Цокая по булыжнику, подкатит экипаж; дама с солнечным зонтиком вспорхнет с подножки, поддерживаемая под локоток господином, в котором я не сразу узнаю своего деда, а лишь потом — догадаюсь… у дамы из-под рюшей чуть подобранной юбки обнажится повыше башмачка… какая хорошенькая ножка! Какая красивая, какая юная бабушка у меня в 1910 году! А это что за команда просыпалась, как горох? Губастый, в белокурых локонах мальчик в матроске держит в обнимку стеклянную банку с заспиртованной вороной, — мой дядя раньше всех ощутил свое призвание… а вот и тетя, узнаю ее по носику, да ей и двух нет — что о ней говорить… и вообще не так уж и хочется мне их особенно разглядывать — взгляд мой прикован к другой девочке: только она способна так всему удивиться, только у нее могут быть такие круглые от восторженного ужаса глаза… Мама! Мамочка… Не бойся, ты меня не знаешь… Как же тебе интересно сейчас… Вносят баулы, картонки, коробки, саквояжи… Какой новый дом! Какой большой! Неужели это ты будешь в нем жить, девочка моя?..
Какой и впрямь занятный, непохожий на другие дом! Никто еще не знает, что ты — в стиле начала века, что ты — модерн, что ты «либерти»… Ты просто нов и удобен для жизни моих живых. Тут и они отходят от меня в неразличимую даль будущего, и почему-то это меня все меньше занимает… Не про то ли я когда-то потом расспрашивал мою мать? Будто был ли я?.. Но вот — и нет меня.
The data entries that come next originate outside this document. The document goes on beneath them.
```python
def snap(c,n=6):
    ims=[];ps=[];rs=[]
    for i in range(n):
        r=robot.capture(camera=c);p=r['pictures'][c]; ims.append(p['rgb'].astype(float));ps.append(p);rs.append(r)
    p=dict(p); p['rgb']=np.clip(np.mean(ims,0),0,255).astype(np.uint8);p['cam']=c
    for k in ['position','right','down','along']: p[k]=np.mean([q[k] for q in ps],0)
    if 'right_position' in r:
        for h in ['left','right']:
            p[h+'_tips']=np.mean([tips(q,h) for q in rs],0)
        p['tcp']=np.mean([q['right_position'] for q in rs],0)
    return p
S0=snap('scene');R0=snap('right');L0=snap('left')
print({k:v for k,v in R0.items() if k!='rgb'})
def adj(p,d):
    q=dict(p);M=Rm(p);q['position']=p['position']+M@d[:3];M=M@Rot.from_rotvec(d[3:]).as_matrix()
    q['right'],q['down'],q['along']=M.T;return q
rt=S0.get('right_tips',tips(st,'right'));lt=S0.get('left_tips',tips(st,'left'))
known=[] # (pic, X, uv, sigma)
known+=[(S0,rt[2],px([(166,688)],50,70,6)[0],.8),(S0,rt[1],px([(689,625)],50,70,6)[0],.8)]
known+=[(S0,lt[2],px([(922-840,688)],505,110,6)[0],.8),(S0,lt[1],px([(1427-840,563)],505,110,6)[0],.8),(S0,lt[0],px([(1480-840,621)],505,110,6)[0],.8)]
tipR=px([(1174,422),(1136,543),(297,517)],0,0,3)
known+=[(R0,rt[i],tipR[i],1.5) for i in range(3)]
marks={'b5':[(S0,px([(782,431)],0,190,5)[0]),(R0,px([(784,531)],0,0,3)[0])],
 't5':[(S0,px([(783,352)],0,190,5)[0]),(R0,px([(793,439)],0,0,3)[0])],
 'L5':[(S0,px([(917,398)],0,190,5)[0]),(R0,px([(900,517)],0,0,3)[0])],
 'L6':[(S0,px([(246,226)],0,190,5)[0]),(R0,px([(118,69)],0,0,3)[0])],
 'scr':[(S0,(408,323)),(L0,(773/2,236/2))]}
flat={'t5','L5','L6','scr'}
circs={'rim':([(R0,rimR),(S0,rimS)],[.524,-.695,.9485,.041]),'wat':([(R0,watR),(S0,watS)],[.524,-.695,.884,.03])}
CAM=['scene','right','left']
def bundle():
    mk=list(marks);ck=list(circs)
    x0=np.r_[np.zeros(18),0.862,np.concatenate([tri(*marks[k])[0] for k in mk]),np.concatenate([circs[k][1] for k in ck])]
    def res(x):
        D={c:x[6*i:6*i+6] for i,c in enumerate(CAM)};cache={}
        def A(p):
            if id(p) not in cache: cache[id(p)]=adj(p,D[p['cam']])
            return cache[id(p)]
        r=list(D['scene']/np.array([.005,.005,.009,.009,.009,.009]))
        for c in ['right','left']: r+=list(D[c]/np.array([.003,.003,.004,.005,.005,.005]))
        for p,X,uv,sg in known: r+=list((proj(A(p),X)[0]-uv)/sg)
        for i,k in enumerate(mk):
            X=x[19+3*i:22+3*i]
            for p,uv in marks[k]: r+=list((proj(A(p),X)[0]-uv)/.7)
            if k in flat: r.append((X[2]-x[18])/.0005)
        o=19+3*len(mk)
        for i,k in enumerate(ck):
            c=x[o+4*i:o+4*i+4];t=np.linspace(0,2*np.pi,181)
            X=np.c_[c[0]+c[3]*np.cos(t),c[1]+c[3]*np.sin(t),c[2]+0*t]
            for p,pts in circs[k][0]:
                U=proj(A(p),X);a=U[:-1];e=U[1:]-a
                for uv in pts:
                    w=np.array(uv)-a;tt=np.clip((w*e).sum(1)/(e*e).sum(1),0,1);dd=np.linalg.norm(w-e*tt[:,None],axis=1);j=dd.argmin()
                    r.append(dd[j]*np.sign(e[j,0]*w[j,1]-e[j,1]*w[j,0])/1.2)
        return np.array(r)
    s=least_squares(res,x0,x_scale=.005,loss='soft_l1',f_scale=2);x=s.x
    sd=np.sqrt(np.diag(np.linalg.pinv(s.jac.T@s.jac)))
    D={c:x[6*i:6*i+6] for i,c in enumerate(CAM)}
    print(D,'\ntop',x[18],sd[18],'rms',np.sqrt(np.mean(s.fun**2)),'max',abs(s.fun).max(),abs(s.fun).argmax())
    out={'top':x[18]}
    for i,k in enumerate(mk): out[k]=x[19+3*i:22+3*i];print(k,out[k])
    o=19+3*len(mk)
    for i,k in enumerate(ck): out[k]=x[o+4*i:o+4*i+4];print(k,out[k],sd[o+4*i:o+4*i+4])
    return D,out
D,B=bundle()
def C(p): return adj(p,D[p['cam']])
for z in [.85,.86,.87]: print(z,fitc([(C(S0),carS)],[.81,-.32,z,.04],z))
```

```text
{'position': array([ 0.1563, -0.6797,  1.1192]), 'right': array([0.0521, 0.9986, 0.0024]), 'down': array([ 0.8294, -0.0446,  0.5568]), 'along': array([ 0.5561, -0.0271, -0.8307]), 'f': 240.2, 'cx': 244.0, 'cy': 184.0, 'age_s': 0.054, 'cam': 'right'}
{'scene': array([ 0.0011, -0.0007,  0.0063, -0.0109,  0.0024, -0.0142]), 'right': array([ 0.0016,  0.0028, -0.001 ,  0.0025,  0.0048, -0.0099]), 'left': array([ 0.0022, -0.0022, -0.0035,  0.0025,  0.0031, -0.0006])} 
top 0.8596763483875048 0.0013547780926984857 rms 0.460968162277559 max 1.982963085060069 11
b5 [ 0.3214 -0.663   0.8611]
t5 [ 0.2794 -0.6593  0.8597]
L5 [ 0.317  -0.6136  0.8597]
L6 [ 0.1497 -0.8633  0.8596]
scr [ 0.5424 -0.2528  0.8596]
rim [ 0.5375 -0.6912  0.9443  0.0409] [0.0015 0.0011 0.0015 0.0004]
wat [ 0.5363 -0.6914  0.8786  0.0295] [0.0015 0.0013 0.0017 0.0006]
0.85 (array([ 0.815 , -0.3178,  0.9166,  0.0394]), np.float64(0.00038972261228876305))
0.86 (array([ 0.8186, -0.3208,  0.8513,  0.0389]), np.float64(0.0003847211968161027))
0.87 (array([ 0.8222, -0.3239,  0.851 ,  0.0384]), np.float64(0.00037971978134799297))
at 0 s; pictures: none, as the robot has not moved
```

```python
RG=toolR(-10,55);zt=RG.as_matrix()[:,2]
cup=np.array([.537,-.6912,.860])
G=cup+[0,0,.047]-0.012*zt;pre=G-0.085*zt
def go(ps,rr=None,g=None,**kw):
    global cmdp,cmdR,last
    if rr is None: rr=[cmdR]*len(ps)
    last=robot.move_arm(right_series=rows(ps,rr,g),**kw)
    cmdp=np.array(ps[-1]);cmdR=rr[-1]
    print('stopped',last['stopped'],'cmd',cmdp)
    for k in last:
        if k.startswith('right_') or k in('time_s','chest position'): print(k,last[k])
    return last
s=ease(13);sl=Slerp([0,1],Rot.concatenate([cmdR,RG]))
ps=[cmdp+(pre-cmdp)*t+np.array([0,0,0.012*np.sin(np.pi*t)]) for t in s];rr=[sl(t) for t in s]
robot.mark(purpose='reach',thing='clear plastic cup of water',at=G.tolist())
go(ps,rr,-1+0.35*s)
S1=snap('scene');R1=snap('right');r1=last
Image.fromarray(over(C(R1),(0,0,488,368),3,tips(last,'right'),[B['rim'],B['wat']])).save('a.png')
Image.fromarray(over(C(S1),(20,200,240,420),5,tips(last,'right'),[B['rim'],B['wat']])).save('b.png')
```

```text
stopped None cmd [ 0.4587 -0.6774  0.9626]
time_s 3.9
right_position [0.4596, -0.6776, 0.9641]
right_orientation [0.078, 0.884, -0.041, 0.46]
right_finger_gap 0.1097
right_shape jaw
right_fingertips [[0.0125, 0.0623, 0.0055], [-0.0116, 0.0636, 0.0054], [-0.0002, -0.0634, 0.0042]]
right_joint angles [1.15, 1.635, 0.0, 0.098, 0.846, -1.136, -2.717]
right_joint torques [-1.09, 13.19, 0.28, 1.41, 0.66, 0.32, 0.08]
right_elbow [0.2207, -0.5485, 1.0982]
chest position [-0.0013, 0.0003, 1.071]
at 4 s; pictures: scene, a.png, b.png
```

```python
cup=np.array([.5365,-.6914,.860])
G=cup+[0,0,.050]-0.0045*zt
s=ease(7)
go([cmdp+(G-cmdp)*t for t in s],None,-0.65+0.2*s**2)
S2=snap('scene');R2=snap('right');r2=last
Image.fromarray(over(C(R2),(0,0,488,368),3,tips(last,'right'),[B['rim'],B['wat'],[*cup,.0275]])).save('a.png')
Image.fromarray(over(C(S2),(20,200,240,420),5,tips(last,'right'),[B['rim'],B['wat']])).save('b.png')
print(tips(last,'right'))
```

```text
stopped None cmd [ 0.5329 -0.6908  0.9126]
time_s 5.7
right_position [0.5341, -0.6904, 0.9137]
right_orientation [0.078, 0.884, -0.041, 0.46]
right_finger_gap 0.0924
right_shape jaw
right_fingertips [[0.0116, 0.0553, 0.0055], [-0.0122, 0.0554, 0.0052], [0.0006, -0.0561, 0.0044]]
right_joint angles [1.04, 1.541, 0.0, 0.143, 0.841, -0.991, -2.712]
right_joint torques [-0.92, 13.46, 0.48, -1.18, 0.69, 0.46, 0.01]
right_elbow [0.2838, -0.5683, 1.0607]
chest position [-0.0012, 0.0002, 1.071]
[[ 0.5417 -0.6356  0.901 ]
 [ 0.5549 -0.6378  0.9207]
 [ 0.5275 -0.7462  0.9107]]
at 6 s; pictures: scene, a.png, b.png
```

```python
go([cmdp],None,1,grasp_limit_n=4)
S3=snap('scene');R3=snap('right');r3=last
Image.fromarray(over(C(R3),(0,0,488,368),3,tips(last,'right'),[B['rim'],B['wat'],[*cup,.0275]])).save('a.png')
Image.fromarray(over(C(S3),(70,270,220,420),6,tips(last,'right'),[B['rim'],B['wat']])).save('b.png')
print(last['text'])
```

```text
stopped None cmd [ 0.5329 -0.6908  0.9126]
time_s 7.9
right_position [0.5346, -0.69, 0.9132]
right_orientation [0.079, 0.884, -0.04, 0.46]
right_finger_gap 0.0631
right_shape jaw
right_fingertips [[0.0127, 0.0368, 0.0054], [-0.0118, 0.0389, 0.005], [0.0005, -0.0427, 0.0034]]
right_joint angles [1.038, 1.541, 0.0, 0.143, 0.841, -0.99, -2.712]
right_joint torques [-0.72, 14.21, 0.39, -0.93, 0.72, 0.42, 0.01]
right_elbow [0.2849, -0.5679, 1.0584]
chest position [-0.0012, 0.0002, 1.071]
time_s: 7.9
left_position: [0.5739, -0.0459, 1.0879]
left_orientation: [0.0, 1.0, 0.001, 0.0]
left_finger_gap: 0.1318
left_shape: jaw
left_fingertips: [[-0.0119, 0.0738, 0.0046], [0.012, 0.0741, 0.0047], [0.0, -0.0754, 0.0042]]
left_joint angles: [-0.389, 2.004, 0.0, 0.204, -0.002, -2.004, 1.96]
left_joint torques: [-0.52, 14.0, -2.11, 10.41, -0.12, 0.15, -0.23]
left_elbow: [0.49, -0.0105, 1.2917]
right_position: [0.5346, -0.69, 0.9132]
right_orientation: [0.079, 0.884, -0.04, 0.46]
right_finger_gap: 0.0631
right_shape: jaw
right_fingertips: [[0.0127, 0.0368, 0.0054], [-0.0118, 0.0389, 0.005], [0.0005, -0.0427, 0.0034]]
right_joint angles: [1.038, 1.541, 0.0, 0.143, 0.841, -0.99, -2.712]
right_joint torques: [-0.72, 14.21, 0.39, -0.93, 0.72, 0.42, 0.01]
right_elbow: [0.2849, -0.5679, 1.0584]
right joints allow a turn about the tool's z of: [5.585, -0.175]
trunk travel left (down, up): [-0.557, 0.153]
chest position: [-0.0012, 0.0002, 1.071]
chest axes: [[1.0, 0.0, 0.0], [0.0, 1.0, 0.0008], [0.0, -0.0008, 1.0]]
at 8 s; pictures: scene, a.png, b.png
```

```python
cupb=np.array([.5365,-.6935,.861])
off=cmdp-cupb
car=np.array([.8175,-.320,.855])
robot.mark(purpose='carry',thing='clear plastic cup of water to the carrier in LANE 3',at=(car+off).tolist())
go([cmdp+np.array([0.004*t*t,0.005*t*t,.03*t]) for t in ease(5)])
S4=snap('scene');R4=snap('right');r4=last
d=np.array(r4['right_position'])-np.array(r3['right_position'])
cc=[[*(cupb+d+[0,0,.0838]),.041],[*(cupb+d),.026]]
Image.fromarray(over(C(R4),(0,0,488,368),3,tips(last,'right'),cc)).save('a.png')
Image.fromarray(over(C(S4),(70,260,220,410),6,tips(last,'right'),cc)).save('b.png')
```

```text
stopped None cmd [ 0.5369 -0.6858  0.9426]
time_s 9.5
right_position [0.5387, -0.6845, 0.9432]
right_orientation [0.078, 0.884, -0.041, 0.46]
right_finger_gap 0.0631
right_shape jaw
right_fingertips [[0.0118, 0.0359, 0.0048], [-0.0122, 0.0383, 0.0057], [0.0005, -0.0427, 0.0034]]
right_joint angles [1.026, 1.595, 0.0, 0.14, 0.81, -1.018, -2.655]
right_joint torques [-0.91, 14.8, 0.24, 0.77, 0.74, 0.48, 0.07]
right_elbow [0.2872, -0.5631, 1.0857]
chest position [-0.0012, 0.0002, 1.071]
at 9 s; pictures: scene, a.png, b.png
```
Какая же это когда-нибудь будет книга! Ах, надо торопиться… Может, еще не поздно?.. Может, еще не…
ДВОРЕЦ ВЕЗ ЦАРЯ
[Открытка]
У нас в Ленинграде (б. С.-Петербурге) было принято считать, что наша Дворцовая площадь — вторая в Европе. В каком смысле? По величине или по красоте? И после кого-чего она вторая? Тут мнения расходились. Но — вторая. По крайней мере, по площади…
В Петербурге, по самой идее Петра, все — САМОЕ. Стараясь отмежеваться, Петр как раз российской традиции и последовал, ее и выразил. У нас и собор самый большой (тут уж никто не говорит, что самый красивый). И даже мечеть у нас самая большая, опять на втором месте в мире. По количеству каналов мы уступаем лишь Венеции и Амстердаму, а по поверхности воды их зато превосходим. Самая большая в Европе пальма (оранжерейная), самый большой на столь северной широте слон… Сфинксы у нас, хоть и древнеегипетские, но уж безусловно самые северные. В смысле Севера у нас вообще все в порядке: тут, за шестидесятой параллелью, мы самый большой в мире город. У нас классицизм и барокко будут как бы чуть поточнее, чем в Европе, чуть более классичны и чуть менее барочны, ибо у нас стремление догнать всегда означало подавленное превзойти.